As part of his dedication to mentoring, Townsend has co-authored five publications with undergraduate students.

“Steve is a gifted and unique scholar who places equal value on his research and his connection to his students,” said John G. Geer, Ginny and Conner Searcy Dean of the College of Arts and Science. “He has significantly advanced our understanding of the protective chemical properties of human milk in infant health and development and is also beloved by his students as an accessible, supportive and rigorous teacher.”

View College of Arts and Science video on Steven Townsend.

Townsend has received high marks from students in undergraduate organic chemistry, a high-stakes course for many students who want to go to medical school. In 2020, Steve was the recipient of the Jeffrey Nordhaus Award for Excellence in Undergraduate Teaching, the highest honor in the College of Arts and Science for exceptional teaching. He is also an Arts and Science Dean’s Faculty Fellow, a selective program that supports promising junior faculty as they work toward tenure.

He previously received an $800,000 National Science Foundation CAREER award for his research on human milk, a $1.5 million grant from the National Institutes of Health to discover new antibiotics, and a place on the Chemical and Engineering News 2019 “Talented 12” list of scientists.

Townsend, who was a postdoctoral fellow at Sloan Kettering Institute, joined the Vanderbilt faculty in 2014. He is deeply proud that the first five doctoral students he has advised have gone on to postdoctoral fellowships at Harvard, Yale and Stanford universities, Scripps Research and the National Cancer Institute.

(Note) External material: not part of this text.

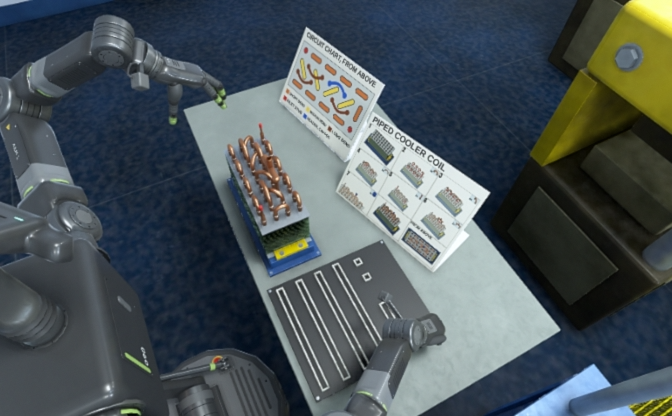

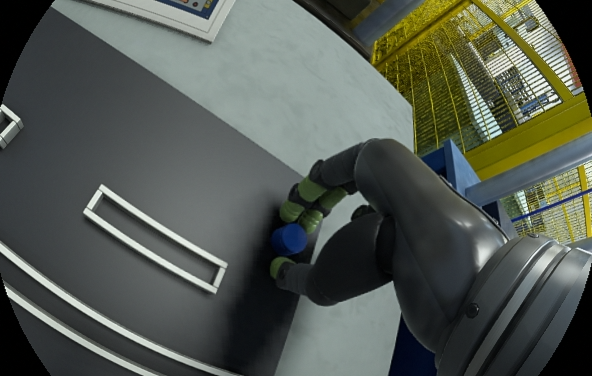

“It’s an honor to be named a fellow of the Alfred P. Sloan Foundation and to be recognized for research that aims to improve maternal and child health,” Townsend said. “I would also like to express appreciation for the trainees in my research group, past and present, who work tirelessly to make our discoveries possible.”

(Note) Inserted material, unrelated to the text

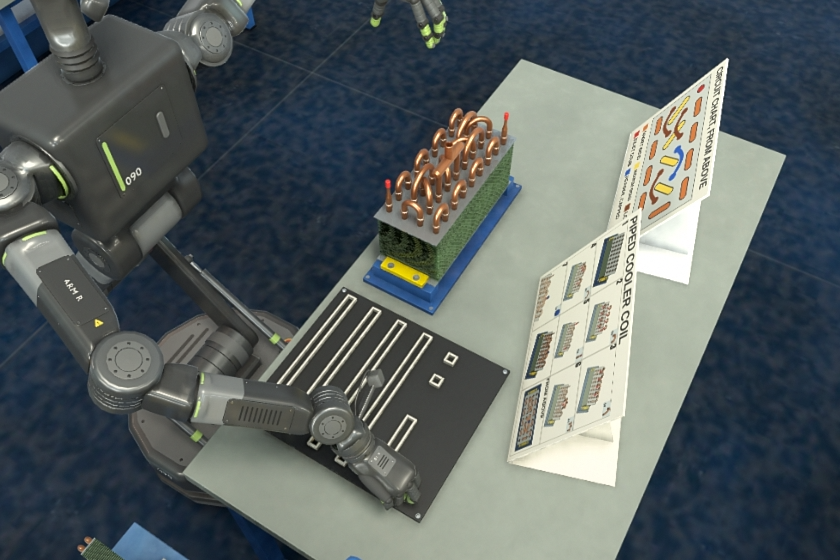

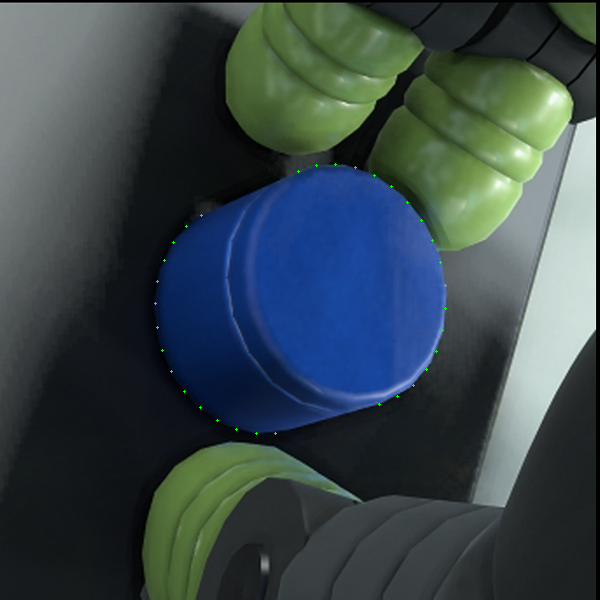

“A Sloan Research Fellow is a rising star, plain and simple” says Adam F. Falk, president of the Alfred P. Sloan Foundation. “To receive a fellowship is to be told by the scientific community that your achievements as a young scholar are already driving the research frontier.”

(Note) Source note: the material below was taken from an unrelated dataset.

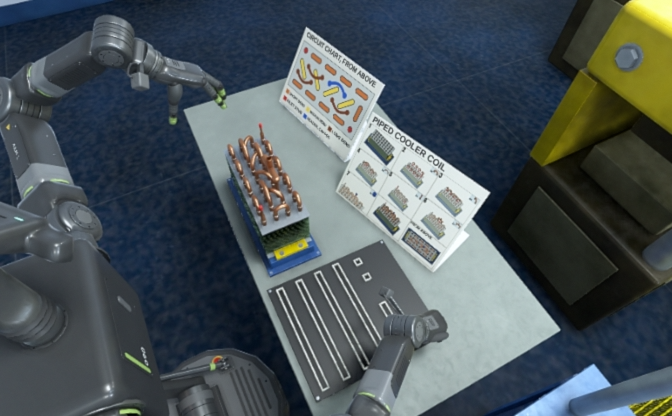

The Sloan Fellowships are open to scholars in eight scientific and technical fields—chemistry, computational and evolutionary molecular biology, computer science, Earth system science, economics, mathematics, neuroscience and physics. More than 1,000 researchers are nominated each year for 128 fellowship slots. Winners receive a two-year, $75,000 fellowship, which can be spent to advance the fellow’s research.